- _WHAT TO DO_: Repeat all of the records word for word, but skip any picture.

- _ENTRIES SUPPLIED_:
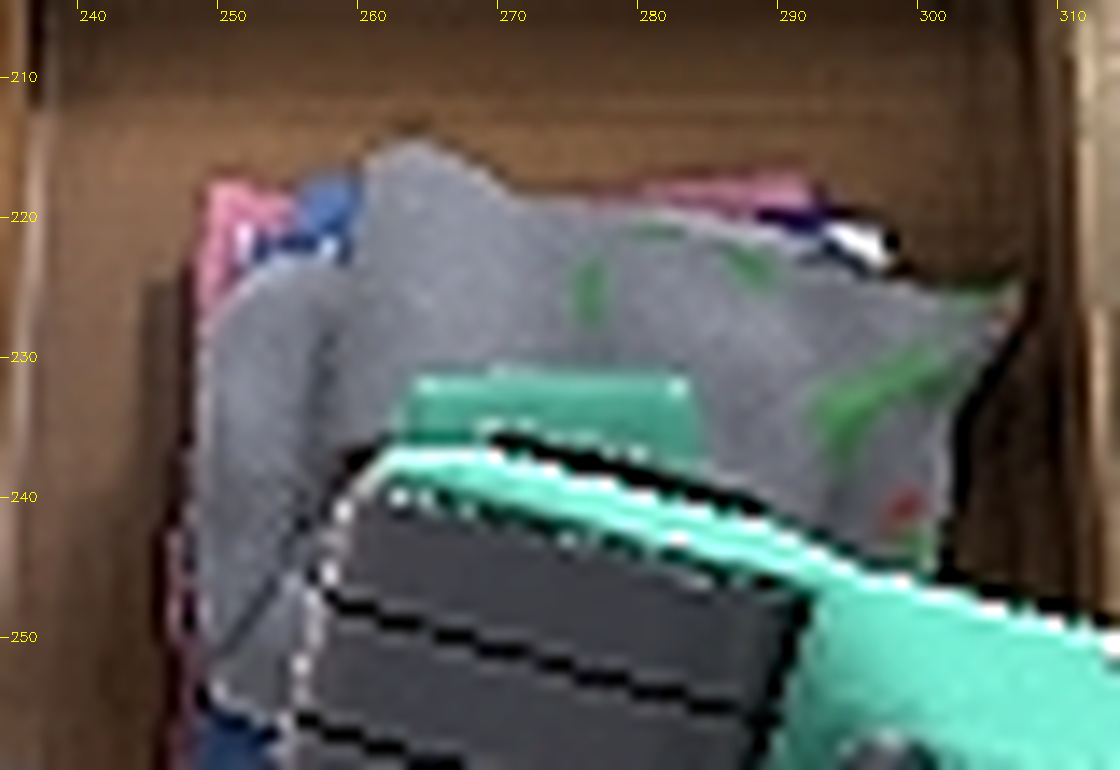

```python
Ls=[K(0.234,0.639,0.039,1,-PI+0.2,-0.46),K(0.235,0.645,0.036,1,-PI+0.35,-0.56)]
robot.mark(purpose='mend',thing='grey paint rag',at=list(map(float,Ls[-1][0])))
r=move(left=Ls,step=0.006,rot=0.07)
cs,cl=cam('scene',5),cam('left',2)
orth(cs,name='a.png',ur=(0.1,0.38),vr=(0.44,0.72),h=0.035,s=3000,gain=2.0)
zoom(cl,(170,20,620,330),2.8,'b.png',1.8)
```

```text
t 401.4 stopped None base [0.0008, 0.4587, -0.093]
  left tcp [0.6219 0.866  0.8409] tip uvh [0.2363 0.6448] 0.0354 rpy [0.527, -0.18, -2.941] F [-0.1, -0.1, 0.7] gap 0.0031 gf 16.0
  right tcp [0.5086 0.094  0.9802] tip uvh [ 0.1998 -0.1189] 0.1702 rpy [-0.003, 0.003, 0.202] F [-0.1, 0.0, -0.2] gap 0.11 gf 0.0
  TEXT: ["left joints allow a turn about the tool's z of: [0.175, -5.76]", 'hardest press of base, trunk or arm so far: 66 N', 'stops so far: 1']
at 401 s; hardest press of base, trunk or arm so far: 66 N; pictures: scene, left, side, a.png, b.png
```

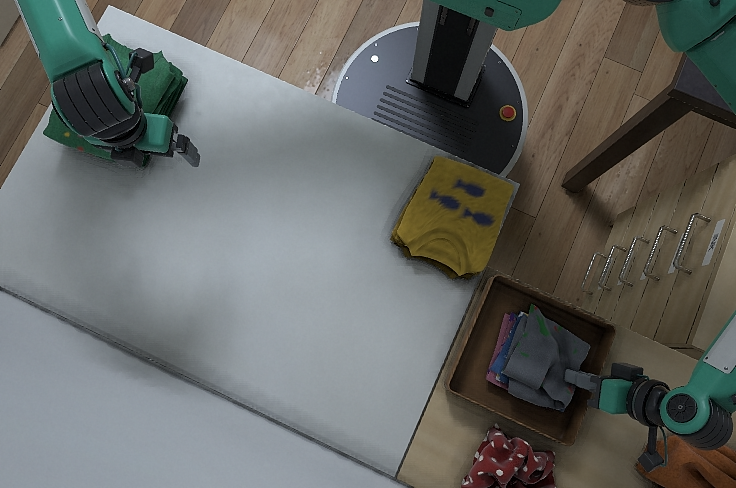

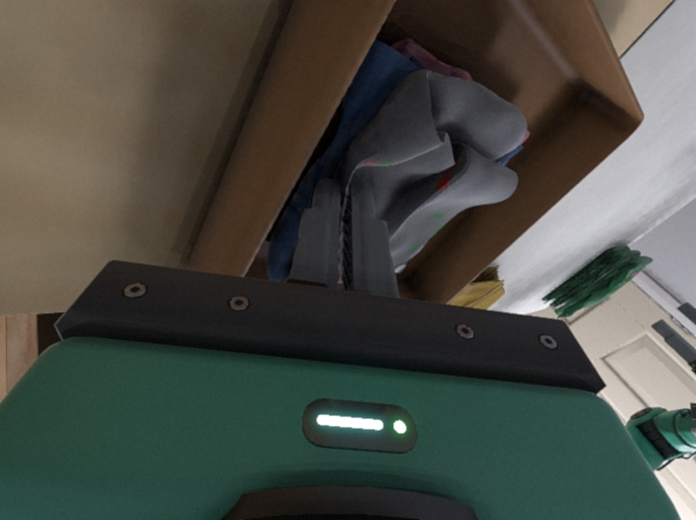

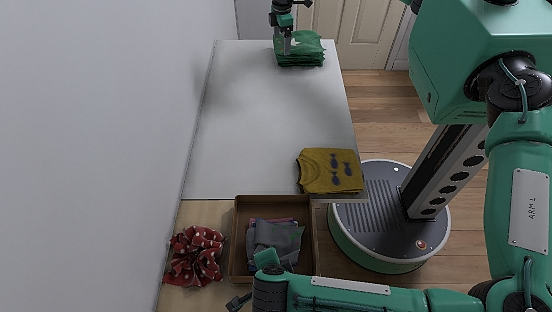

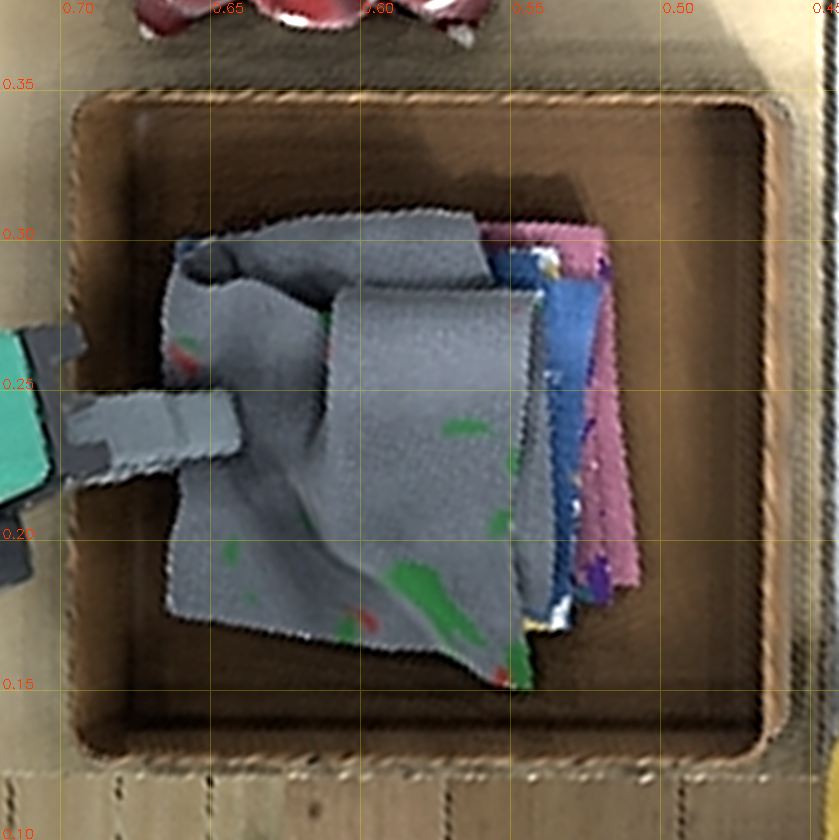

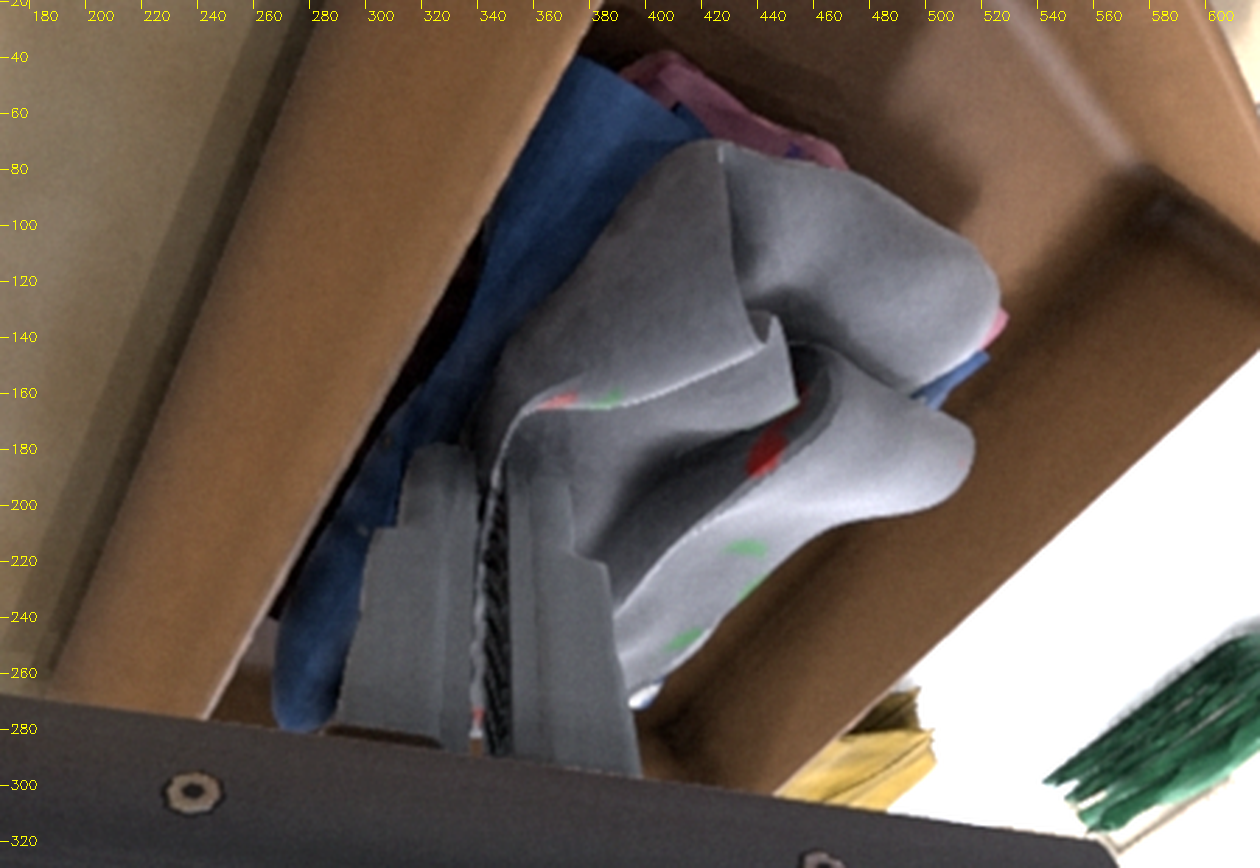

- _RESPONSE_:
```python
Ls=[K(0.234,0.639,0.039,1,-PI+0.2,-0.46),K(0.235,0.645,0.036,1,-PI+0.35,-0.56)]
robot.mark(purpose='mend',thing='grey paint rag',at=list(map(float,Ls[-1][0])))
r=move(left=Ls,step=0.006,rot=0.07)
cs,cl=cam('scene',5),cam('left',2)
orth(cs,name='a.png',ur=(0.1,0.38),vr=(0.44,0.72),h=0.035,s=3000,gain=2.0)
zoom(cl,(170,20,620,330),2.8,'b.png',1.8)
```

```text
t 401.4 stopped None base [0.0008, 0.4587, -0.093]
  left tcp [0.6219 0.866  0.8409] tip uvh [0.2363 0.6448] 0.0354 rpy [0.527, -0.18, -2.941] F [-0.1, -0.1, 0.7] gap 0.0031 gf 16.0
  right tcp [0.5086 0.094  0.9802] tip uvh [ 0.1998 -0.1189] 0.1702 rpy [-0.003, 0.003, 0.202] F [-0.1, 0.0, -0.2] gap 0.11 gf 0.0
  TEXT: ["left joints allow a turn about the tool's z of: [0.175, -5.76]", 'hardest press of base, trunk or arm so far: 66 N', 'stops so far: 1']
at 401 s; hardest press of base, trunk or arm so far: 66 N; pictures: scene, left, side, a.png, b.png
```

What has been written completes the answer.